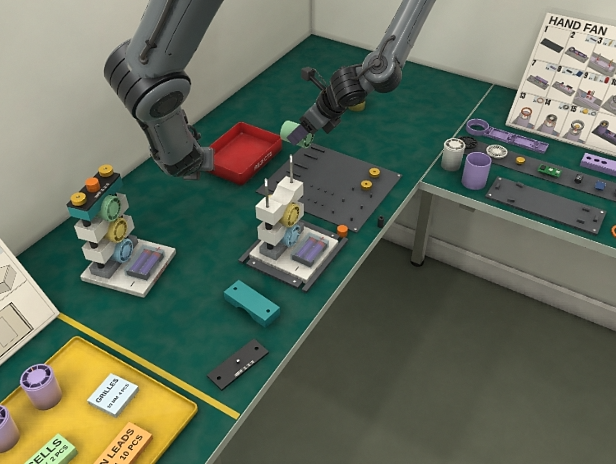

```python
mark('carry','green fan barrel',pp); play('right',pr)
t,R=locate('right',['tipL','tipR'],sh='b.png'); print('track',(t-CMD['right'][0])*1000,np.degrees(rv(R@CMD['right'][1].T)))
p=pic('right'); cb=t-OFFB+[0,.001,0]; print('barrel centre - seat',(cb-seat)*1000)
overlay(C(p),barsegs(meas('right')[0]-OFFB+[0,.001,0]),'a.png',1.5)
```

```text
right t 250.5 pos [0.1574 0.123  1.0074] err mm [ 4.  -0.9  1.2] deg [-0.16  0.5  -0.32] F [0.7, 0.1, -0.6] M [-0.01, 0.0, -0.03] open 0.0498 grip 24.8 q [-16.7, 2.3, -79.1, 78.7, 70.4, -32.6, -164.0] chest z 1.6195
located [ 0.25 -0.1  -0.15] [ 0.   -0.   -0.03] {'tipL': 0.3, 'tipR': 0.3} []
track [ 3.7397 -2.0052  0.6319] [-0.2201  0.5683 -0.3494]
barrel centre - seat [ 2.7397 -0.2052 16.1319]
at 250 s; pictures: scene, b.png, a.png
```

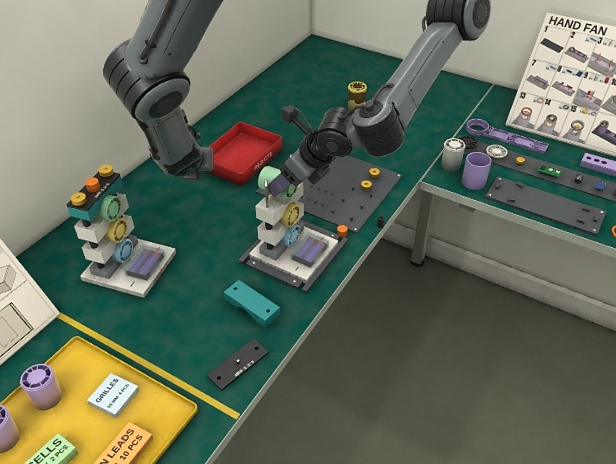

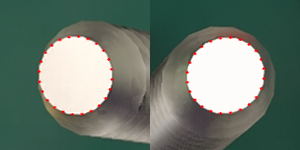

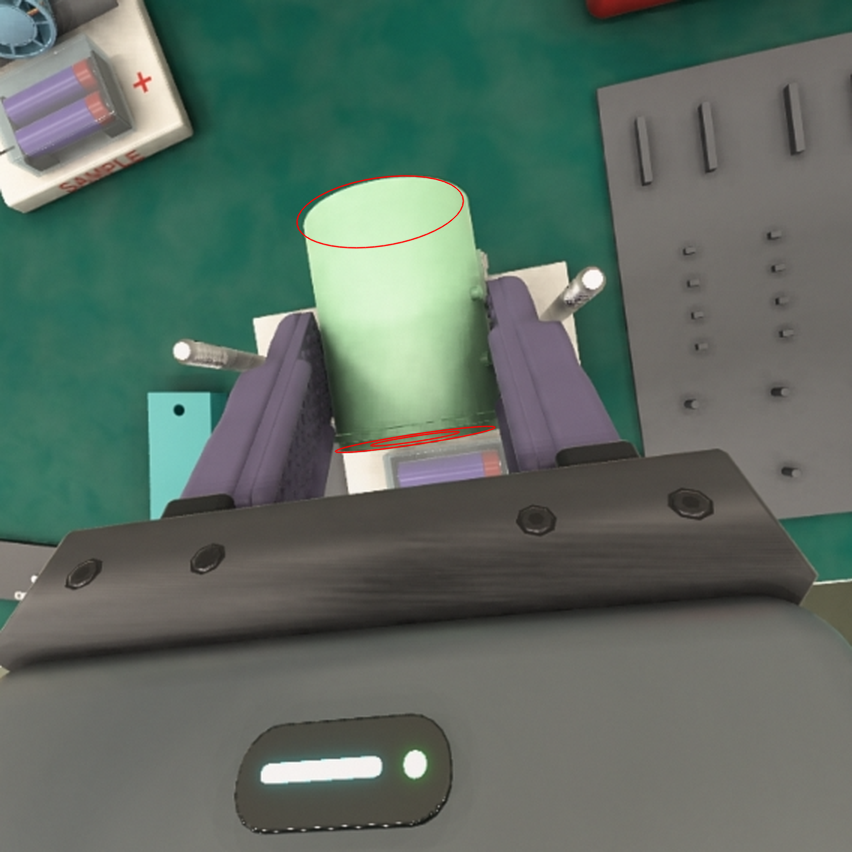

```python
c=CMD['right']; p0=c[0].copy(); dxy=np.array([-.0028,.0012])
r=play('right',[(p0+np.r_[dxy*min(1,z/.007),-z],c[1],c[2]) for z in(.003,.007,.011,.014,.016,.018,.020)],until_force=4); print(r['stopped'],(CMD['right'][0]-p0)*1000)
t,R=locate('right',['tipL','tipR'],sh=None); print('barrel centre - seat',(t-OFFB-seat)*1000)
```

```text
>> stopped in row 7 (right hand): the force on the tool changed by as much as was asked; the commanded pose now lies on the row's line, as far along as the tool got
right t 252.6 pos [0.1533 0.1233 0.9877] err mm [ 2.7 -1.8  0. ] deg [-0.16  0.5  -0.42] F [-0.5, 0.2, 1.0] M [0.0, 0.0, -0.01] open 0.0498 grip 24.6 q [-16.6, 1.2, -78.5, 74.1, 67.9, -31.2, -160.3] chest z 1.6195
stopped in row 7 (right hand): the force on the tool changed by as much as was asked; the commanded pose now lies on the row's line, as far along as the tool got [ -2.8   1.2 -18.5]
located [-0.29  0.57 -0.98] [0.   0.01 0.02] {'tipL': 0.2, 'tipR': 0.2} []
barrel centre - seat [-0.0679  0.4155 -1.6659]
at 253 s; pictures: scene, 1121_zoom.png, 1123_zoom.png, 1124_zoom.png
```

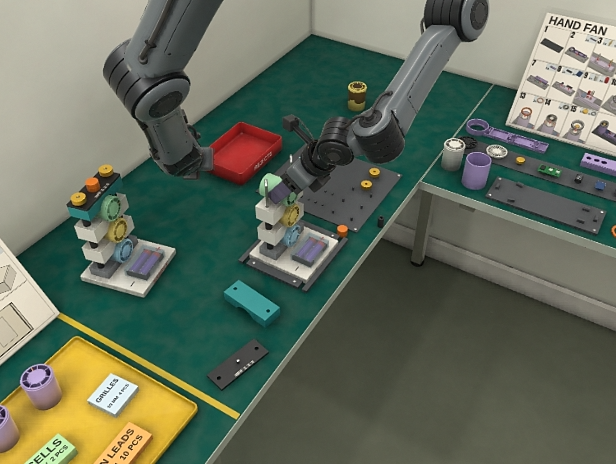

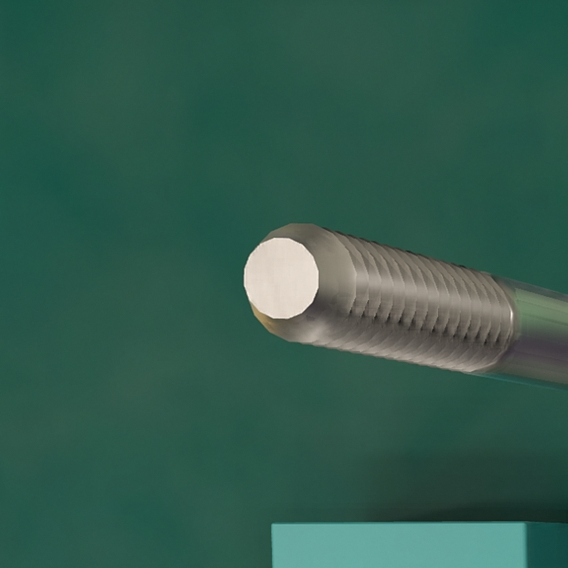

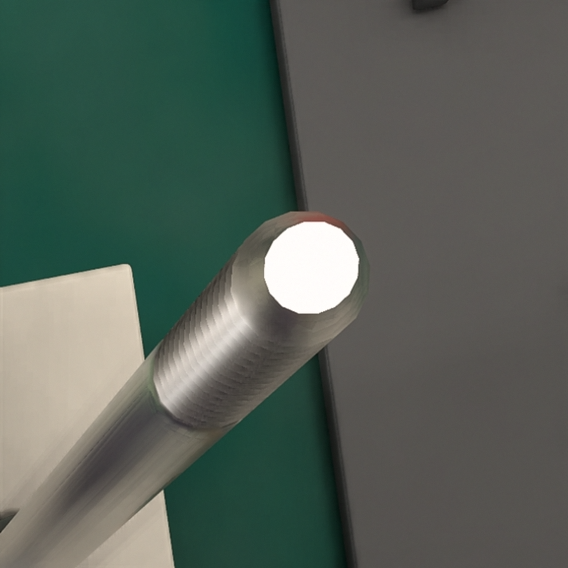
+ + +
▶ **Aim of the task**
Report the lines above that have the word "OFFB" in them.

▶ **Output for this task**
p=pic('right'); cb=t-OFFB+[0,.001,0]; print('barrel centre - seat',(cb-seat)*1000)
overlay(C(p),barsegs(meas('right')[0]-OFFB+[0,.001,0]),'a.png',1.5)
t,R=locate('right',['tipL','tipR'],sh=None); print('barrel centre - seat',(t-OFFB-seat)*1000)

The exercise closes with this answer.